Und dann kam The Old Republic. Die als Knights of the Old Republic Online angelegte Fortsetzung des Franchises ist ein MMORPG und das würde in den meisten Fällen ja die Fortsetzung des Single Player RPGs nicht ausschließen, doch die Lizenz und das Franchise verhindern das in diesem Fall. The Old Republic musste sich nun der Aufgabe stellen, die Story aus dem Original wieder aufzugreifen, als auch die Erzählung der misratenen Fortsetzung einzubeziehen.

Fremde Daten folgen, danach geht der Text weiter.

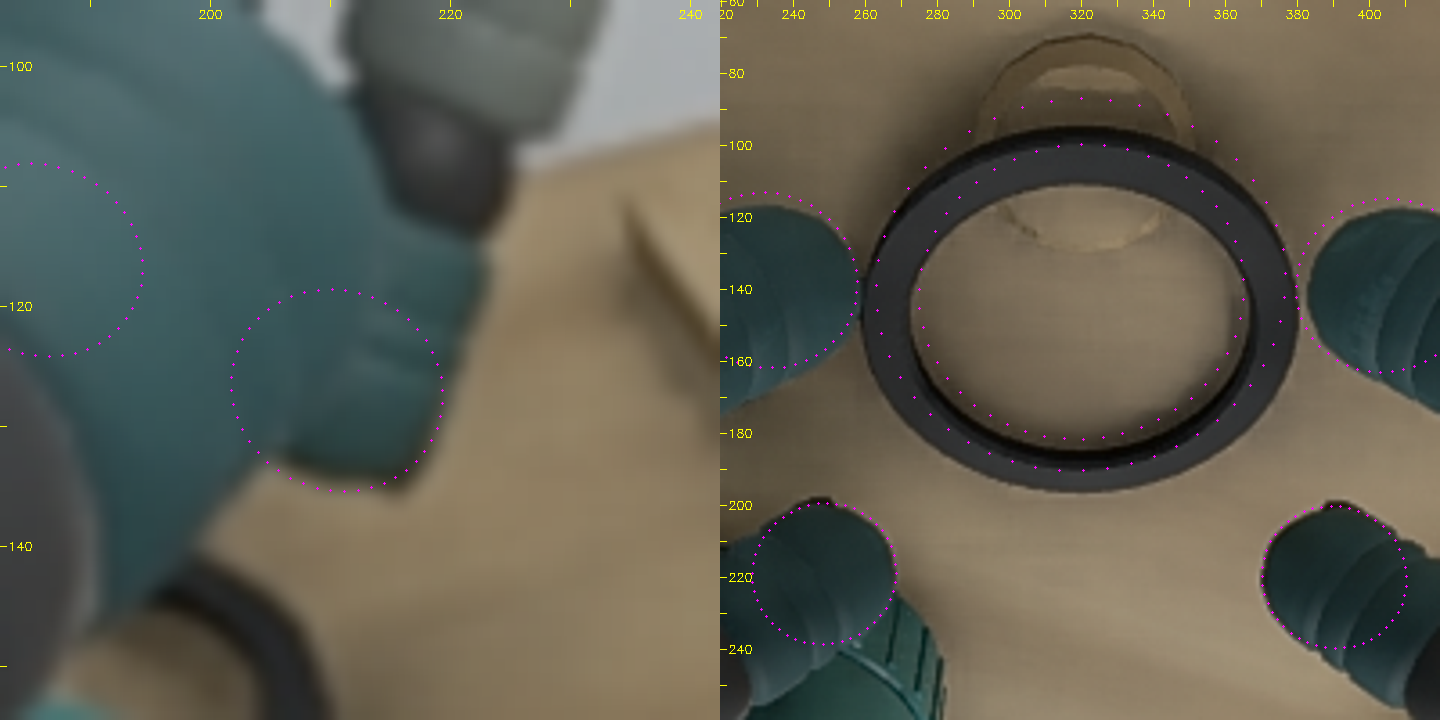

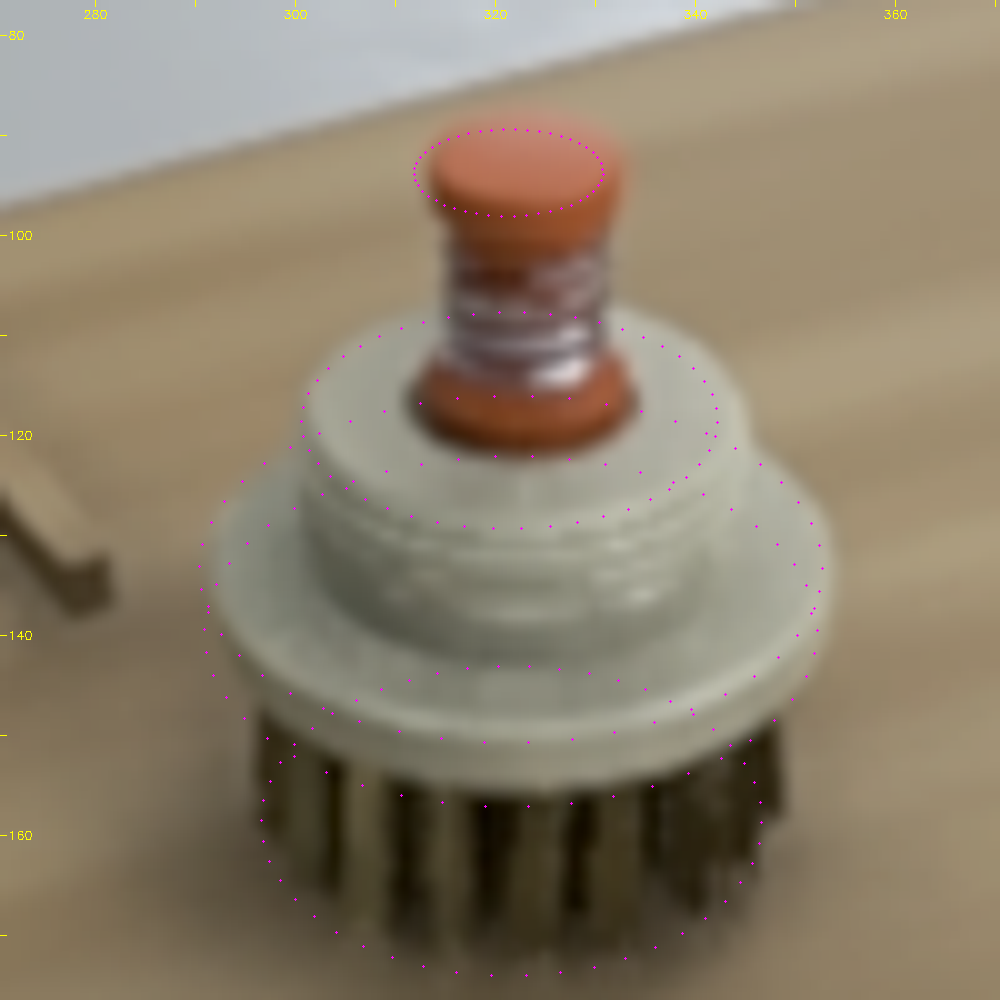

Auch das ist nicht unbedingt dem Pragmatismus der Entwickler geschuldet, sondern der Lizenz und den mit dieser verbundenen Spielregeln, dass bereits etablierte Kontinuität nicht über den Haufen geworfen werden darf. So musste man mit einem Stiefkind fertig werden, dass einerseits deformiert war, andererseits jedoch große Bedeutung für das Franchise hätte haben können. Man durfte es jedoch nicht einfach wegsperren. Stattdessen band man es zumindest oberflächlich ein. Aus dem im Finale von TSL angekündigten geheimen Feind wurde das Sith-Imperium, in Hinsicht auf die Darstellung des Protagonisten aus Teil 1 orientierte man sich jedoch nicht an der unvollständigen TSL-Intepretation sondern den Ideen des Revan-Schöpfers Drew Karpyshyn, der allein für seine Mitarbeit an der KotOR I-Fortsetzung aus dem Mass Effect 2-Team Biowares ausstieg und von Kanada in die USA nach Austin, Texas zog.

Der Marvel-Faktor

Die Marvel-Comics und Filme nutzen ein nicht unähnliches Konzept wenn es um Großereignisse geht. Die Ausführung variierte über die Jahre jedoch erheblich.

Die Idee ist einfach, ein Film wie Avengers sollte auch für Zuschauer verständlich sein, die nicht schon alle Marvel-Filme der Phase I gesehen hatten. Die in Avengers thematisierte Alien-Invasion von New York ist ein Großereignis in Marvels Filmuniversum. In den Comics ist es oftmals jedoch keineswegs so einfach den Entwicklungen zu folgen, denn neben den 7 bis 8 Comic Heften über das Event werden auch allen laufenden Comicreihen Event-Sonderausgaben zuteil und nicht selten hat sich das Event erst recht aus einer der Heftreihen entsponnen, weshalb man nicht so ganz einfach einsteigen kann. Aber es geht auch einfacher, wenn das Event sehr selbstbezogen ist. Da wird dann in den Event-Comics abgehandelt was geschehen ist und was passiert, während in den einzelnen Heftreihen nur für 1-2 Ausgaben eventspezifische Ereignisse erfolgen. Das ist imho die leserfreundlichere Variante, doch die Comicbranche steckt seit langem in der Krise und da wird Profitgier oftmals zur Notwendigkeit. Je mehr sich vom Event in die Comicserien auslagern lässt, desto mehr kann man die Leser dazu drängen, auch diese zu kaufen bzw. sich als Wolverine-Fan etwa über das Event auch andere Comics zu kaufen.

Das Problem mit Comics und Superheldenfranchises ist jedoch immer wieder das Spektakel. Filme wie Avengers und die jährlichen Events müssen groß und efffekthascherisch sein, doch schlussendlich nutzen sie sich rasant ab. Ihre Halbwertszeit ist gering.